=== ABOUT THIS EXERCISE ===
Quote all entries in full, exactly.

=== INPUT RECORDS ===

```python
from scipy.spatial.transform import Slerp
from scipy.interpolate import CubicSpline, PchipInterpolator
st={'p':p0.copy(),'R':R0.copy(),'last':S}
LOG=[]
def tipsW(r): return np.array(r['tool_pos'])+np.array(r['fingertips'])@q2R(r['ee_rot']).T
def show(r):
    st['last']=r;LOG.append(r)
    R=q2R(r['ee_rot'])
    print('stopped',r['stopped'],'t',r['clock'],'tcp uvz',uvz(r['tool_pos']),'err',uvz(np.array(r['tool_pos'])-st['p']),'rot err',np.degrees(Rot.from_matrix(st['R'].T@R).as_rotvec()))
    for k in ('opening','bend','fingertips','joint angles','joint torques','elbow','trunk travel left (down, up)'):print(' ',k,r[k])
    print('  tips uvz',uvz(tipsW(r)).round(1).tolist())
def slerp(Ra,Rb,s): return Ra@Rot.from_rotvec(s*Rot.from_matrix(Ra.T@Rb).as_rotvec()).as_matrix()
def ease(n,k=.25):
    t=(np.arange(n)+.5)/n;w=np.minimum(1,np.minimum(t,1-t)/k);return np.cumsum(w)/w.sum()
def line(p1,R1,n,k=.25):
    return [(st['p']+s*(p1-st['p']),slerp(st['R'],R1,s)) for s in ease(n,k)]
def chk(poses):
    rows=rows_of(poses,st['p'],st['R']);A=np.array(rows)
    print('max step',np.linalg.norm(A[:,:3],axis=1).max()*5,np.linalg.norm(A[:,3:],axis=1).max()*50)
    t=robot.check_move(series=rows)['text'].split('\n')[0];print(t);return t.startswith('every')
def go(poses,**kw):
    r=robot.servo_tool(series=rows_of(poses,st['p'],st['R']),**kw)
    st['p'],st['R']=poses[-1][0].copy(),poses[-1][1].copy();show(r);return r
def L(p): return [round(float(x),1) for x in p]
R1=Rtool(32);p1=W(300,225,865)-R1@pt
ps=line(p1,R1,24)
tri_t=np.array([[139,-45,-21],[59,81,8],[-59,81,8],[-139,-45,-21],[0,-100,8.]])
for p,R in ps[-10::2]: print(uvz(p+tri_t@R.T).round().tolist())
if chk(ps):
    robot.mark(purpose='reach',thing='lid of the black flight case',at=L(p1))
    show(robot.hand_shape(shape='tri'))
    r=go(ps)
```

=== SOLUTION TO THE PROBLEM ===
```python
from scipy.spatial.transform import Slerp
from scipy.interpolate import CubicSpline, PchipInterpolator
st={'p':p0.copy(),'R':R0.copy(),'last':S}
LOG=[]
def tipsW(r): return np.array(r['tool_pos'])+np.array(r['fingertips'])@q2R(r['ee_rot']).T
def show(r):
    st['last']=r;LOG.append(r)
    R=q2R(r['ee_rot'])
    print('stopped',r['stopped'],'t',r['clock'],'tcp uvz',uvz(r['tool_pos']),'err',uvz(np.array(r['tool_pos'])-st['p']),'rot err',np.degrees(Rot.from_matrix(st['R'].T@R).as_rotvec()))
    for k in ('opening','bend','fingertips','joint angles','joint torques','elbow','trunk travel left (down, up)'):print(' ',k,r[k])
    print('  tips uvz',uvz(tipsW(r)).round(1).tolist())
def slerp(Ra,Rb,s): return Ra@Rot.from_rotvec(s*Rot.from_matrix(Ra.T@Rb).as_rotvec()).as_matrix()
def ease(n,k=.25):
    t=(np.arange(n)+.5)/n;w=np.minimum(1,np.minimum(t,1-t)/k);return np.cumsum(w)/w.sum()
def line(p1,R1,n,k=.25):
    return [(st['p']+s*(p1-st['p']),slerp(st['R'],R1,s)) for s in ease(n,k)]
def chk(poses):
    rows=rows_of(poses,st['p'],st['R']);A=np.array(rows)
    print('max step',np.linalg.norm(A[:,:3],axis=1).max()*5,np.linalg.norm(A[:,3:],axis=1).max()*50)
    t=robot.check_move(series=rows)['text'].split('\n')[0];print(t);return t.startswith('every')
def go(poses,**kw):
    r=robot.servo_tool(series=rows_of(poses,st['p'],st['R']),**kw)
    st['p'],st['R']=poses[-1][0].copy(),poses[-1][1].copy();show(r);return r
def L(p): return [round(float(x),1) for x in p]
R1=Rtool(32);p1=W(300,225,865)-R1@pt
ps=line(p1,R1,24)
tri_t=np.array([[139,-45,-21],[59,81,8],[-59,81,8],[-139,-45,-21],[0,-100,8.]])
for p,R in ps[-10::2]: print(uvz(p+tri_t@R.T).round().tolist())
if chk(ps):
    robot.mark(purpose='reach',thing='lid of the black flight case',at=L(p1))
    show(robot.hand_shape(shape='tri'))
    r=go(ps)
```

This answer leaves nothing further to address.